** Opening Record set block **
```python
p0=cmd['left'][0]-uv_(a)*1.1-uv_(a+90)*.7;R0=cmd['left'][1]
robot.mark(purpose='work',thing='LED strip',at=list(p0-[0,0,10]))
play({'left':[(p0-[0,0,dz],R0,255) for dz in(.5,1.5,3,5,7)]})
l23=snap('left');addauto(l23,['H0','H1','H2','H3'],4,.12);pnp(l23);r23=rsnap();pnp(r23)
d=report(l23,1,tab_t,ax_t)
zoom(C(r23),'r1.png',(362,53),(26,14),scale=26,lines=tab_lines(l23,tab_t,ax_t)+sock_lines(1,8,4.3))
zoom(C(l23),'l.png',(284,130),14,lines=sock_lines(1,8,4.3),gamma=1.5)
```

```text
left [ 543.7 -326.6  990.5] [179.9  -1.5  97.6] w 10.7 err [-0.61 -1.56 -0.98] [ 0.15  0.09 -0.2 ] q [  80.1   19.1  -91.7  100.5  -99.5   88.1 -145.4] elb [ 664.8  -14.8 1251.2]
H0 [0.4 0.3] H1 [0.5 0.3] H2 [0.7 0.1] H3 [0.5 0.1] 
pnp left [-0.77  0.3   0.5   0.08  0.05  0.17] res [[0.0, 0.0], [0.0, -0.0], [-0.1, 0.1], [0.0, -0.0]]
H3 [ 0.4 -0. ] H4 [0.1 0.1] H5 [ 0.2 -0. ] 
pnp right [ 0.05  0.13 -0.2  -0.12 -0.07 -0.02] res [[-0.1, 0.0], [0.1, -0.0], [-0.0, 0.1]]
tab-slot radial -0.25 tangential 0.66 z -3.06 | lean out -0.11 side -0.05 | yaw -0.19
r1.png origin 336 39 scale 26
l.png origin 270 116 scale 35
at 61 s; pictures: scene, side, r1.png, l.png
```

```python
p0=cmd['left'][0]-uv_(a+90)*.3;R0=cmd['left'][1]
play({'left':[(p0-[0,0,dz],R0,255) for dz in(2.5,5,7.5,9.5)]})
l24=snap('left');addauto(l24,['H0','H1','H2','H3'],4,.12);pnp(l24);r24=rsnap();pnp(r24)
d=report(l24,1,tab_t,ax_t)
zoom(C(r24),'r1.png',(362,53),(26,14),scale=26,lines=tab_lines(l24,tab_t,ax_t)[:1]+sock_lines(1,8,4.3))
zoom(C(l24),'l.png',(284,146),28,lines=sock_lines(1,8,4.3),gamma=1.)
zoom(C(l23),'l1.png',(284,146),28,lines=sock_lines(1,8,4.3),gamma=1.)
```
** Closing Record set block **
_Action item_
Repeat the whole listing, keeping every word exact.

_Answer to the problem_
```python
p0=cmd['left'][0]-uv_(a)*1.1-uv_(a+90)*.7;R0=cmd['left'][1]
robot.mark(purpose='work',thing='LED strip',at=list(p0-[0,0,10]))
play({'left':[(p0-[0,0,dz],R0,255) for dz in(.5,1.5,3,5,7)]})
l23=snap('left');addauto(l23,['H0','H1','H2','H3'],4,.12);pnp(l23);r23=rsnap();pnp(r23)
d=report(l23,1,tab_t,ax_t)
zoom(C(r23),'r1.png',(362,53),(26,14),scale=26,lines=tab_lines(l23,tab_t,ax_t)+sock_lines(1,8,4.3))
zoom(C(l23),'l.png',(284,130),14,lines=sock_lines(1,8,4.3),gamma=1.5)
```

```text
left [ 543.7 -326.6  990.5] [179.9  -1.5  97.6] w 10.7 err [-0.61 -1.56 -0.98] [ 0.15  0.09 -0.2 ] q [  80.1   19.1  -91.7  100.5  -99.5   88.1 -145.4] elb [ 664.8  -14.8 1251.2]
H0 [0.4 0.3] H1 [0.5 0.3] H2 [0.7 0.1] H3 [0.5 0.1] 
pnp left [-0.77  0.3   0.5   0.08  0.05  0.17] res [[0.0, 0.0], [0.0, -0.0], [-0.1, 0.1], [0.0, -0.0]]
H3 [ 0.4 -0. ] H4 [0.1 0.1] H5 [ 0.2 -0. ] 
pnp right [ 0.05  0.13 -0.2  -0.12 -0.07 -0.02] res [[-0.1, 0.0], [0.1, -0.0], [-0.0, 0.1]]
tab-slot radial -0.25 tangential 0.66 z -3.06 | lean out -0.11 side -0.05 | yaw -0.19
r1.png origin 336 39 scale 26
l.png origin 270 116 scale 35
at 61 s; pictures: scene, side, r1.png, l.png
```

```python
p0=cmd['left'][0]-uv_(a+90)*.3;R0=cmd['left'][1]
play({'left':[(p0-[0,0,dz],R0,255) for dz in(2.5,5,7.5,9.5)]})
l24=snap('left');addauto(l24,['H0','H1','H2','H3'],4,.12);pnp(l24);r24=rsnap();pnp(r24)
d=report(l24,1,tab_t,ax_t)
zoom(C(r24),'r1.png',(362,53),(26,14),scale=26,lines=tab_lines(l24,tab_t,ax_t)[:1]+sock_lines(1,8,4.3))
zoom(C(l24),'l.png',(284,146),28,lines=sock_lines(1,8,4.3),gamma=1.)
zoom(C(l23),'l1.png',(284,146),28,lines=sock_lines(1,8,4.3),gamma=1.)
```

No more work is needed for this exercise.